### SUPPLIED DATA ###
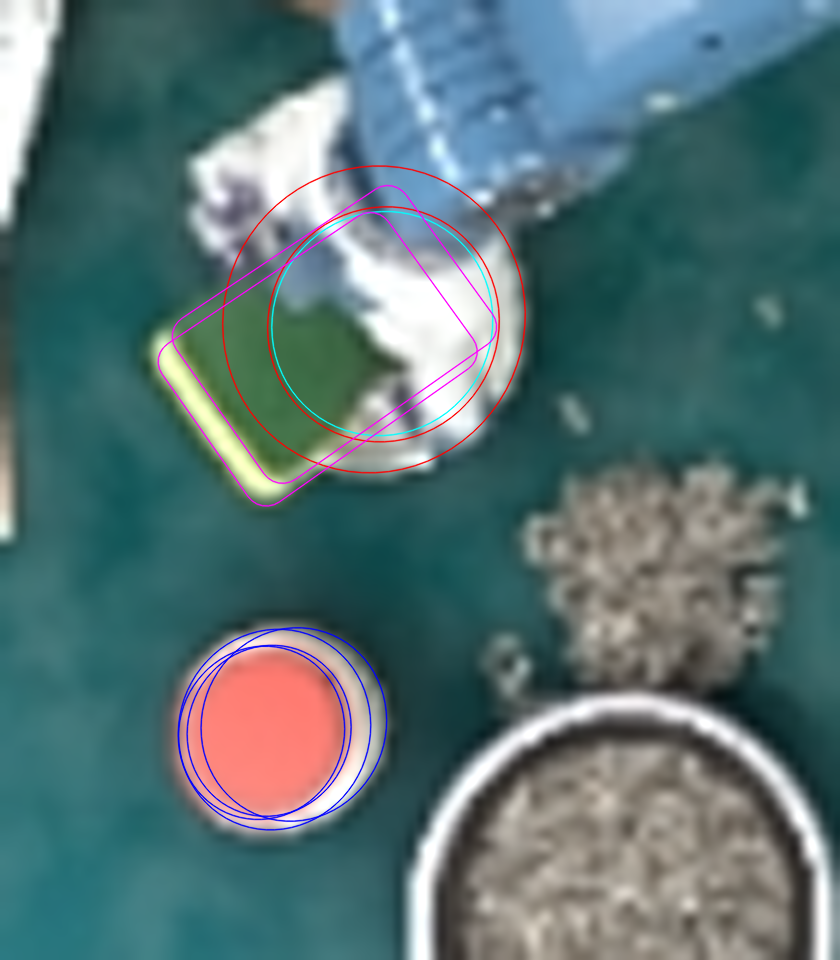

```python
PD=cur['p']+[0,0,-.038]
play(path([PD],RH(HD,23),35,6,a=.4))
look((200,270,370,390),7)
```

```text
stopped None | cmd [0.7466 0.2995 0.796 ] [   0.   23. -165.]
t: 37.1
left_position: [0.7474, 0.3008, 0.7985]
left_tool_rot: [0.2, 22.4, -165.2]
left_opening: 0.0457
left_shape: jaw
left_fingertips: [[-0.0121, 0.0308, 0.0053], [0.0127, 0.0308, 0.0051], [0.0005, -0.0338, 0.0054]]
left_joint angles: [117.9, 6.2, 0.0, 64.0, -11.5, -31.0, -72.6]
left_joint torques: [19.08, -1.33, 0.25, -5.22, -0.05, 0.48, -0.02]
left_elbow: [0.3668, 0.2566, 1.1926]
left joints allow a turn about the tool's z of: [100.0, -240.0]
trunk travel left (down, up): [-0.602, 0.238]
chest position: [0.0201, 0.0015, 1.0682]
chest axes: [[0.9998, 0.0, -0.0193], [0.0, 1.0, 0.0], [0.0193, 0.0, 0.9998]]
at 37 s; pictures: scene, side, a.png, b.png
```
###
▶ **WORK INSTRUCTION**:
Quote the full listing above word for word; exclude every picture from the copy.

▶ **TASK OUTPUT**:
```python
PD=cur['p']+[0,0,-.038]
play(path([PD],RH(HD,23),35,6,a=.4))
look((200,270,370,390),7)
```

```text
stopped None | cmd [0.7466 0.2995 0.796 ] [   0.   23. -165.]
t: 37.1
left_position: [0.7474, 0.3008, 0.7985]
left_tool_rot: [0.2, 22.4, -165.2]
left_opening: 0.0457
left_shape: jaw
left_fingertips: [[-0.0121, 0.0308, 0.0053], [0.0127, 0.0308, 0.0051], [0.0005, -0.0338, 0.0054]]
left_joint angles: [117.9, 6.2, 0.0, 64.0, -11.5, -31.0, -72.6]
left_joint torques: [19.08, -1.33, 0.25, -5.22, -0.05, 0.48, -0.02]
left_elbow: [0.3668, 0.2566, 1.1926]
left joints allow a turn about the tool's z of: [100.0, -240.0]
trunk travel left (down, up): [-0.602, 0.238]
chest position: [0.0201, 0.0015, 1.0682]
chest axes: [[0.9998, 0.0, -0.0193], [0.0, 1.0, 0.0], [0.0193, 0.0, 0.9998]]
at 37 s; pictures: scene, side, a.png, b.png
```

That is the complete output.